Long-term management of IF has become a very important concern. Few centers manage all the stages of IF from onset to ITx, including home-PN program(2,70,71). SBS remains the most common indication for intestinal Tx accounting for 63% versus 32% in our transplantation centre(68,69). Liver consequences of poor functioning remnant small intestine with intestinal stasis and subsequent sepsis from bacterial overgrowth might be prevented by appropriate medico-surgical approach. In addition to the prevention of complications, global management should also aim to demonstrate the irreversibility of IF in spite of all medico-surgical attempts at digestive autonomy(3).

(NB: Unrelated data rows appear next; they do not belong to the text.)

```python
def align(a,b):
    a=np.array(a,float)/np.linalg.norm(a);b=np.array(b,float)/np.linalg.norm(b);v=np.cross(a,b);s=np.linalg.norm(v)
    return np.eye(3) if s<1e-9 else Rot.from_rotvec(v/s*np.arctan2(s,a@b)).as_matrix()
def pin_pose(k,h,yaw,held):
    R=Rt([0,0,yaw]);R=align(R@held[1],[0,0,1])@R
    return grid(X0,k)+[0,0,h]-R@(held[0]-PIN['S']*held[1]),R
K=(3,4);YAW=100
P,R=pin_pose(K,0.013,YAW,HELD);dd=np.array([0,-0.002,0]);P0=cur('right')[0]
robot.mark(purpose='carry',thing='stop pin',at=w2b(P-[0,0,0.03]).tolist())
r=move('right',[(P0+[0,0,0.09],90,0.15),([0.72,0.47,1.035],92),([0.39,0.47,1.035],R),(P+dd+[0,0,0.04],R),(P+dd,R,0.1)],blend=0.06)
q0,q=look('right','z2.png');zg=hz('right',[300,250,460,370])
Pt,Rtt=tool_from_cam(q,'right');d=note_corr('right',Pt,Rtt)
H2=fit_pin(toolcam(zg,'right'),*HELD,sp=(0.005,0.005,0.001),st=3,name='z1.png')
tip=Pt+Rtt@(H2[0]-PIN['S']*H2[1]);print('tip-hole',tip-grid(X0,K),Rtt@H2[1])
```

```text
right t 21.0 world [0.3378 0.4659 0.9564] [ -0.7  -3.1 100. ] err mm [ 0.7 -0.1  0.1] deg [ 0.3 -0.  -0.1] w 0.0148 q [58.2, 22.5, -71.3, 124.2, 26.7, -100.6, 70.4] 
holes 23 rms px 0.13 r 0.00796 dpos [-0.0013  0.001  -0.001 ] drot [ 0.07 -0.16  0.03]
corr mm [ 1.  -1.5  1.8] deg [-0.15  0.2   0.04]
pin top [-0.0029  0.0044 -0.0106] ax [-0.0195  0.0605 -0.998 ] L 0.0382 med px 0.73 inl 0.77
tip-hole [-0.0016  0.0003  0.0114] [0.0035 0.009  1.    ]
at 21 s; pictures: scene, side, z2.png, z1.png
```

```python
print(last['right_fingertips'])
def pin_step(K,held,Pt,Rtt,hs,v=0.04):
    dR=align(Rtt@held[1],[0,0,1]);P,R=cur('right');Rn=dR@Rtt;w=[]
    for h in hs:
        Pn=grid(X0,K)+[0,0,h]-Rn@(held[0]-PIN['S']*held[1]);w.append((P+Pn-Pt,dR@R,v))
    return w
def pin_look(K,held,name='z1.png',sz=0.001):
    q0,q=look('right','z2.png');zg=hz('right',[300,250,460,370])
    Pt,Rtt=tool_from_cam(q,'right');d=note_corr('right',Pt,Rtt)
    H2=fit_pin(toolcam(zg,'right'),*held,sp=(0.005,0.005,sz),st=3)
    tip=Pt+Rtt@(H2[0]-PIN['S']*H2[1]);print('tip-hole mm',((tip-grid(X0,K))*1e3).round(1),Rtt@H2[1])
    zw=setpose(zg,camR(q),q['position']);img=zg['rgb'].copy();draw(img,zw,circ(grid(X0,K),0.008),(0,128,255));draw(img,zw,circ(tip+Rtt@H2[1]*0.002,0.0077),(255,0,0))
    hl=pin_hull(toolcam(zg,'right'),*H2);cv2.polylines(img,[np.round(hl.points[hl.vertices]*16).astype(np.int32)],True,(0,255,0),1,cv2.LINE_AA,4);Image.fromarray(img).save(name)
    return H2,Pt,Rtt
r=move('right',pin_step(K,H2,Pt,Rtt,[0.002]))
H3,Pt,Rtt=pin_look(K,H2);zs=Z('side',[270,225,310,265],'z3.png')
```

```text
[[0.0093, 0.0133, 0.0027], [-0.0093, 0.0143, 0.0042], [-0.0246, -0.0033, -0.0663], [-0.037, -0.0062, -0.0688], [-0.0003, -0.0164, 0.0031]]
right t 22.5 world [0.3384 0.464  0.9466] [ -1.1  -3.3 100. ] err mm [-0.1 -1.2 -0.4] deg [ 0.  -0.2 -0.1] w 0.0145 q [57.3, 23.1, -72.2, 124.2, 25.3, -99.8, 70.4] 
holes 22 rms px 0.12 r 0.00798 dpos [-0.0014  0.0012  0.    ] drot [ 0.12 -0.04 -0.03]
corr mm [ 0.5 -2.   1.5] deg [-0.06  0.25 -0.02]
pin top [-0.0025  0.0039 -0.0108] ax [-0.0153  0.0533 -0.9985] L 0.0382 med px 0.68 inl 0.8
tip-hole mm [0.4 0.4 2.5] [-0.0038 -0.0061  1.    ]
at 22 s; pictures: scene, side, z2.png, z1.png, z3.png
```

Development of integrated centers involved in all stage of IF management should be encouraged. They must have a high level of expertise in the fields of Pediatric Gastroenterology and Clinical Nutrition with a well organized Home-PN program, together with experienced pediatric surgeons involved in SBS non-transplant surgery as well as in intestinal transplantation(72-75). ITx offers not only an improved quality of life but maintains optimal nutritional status(76-80).

Conclusion

To conclude, long-term home parenteral nutrition is the primary therapeutic option for intestinal failure. Irreversible IF should be identified among patients with IF. Patients with IF related complications, according to the U.S.A. Medicaid and Medicare indication are candidate for ITx. IF-related liver failure is the one associated with the highest risk of death before transplantation. ITx cannot be life-saving if the transplant comes too late, when the patient, clinical status is severely compromised. Strategies are needed to prevent the development of liver failure and to objectively define the optimal timing for ITx in patients having irreversible intestinal failure. Intestinal transplantation should now move from a life saving to a life enhancing procedure, thanks to the development of IF rehabilitation centers.

Funding: None.

Competing interests: None stated.

 

Key Messages

• Intestinal failure results from the critial reduction of functional gut mass below the minimal amount necessary for adequate digestion and absorption.

• Short bowel syndrome (SBS) is the most frequent cause of protracted intestinal failure.

• Parenteral nutrition remains the mainstay of therapy of intestinal failure.

• Intestinal failure patients are candidates for Intestinal transplantation.

• Development of integrated centers involved in all stage of management of intestinal failure should be encouraged.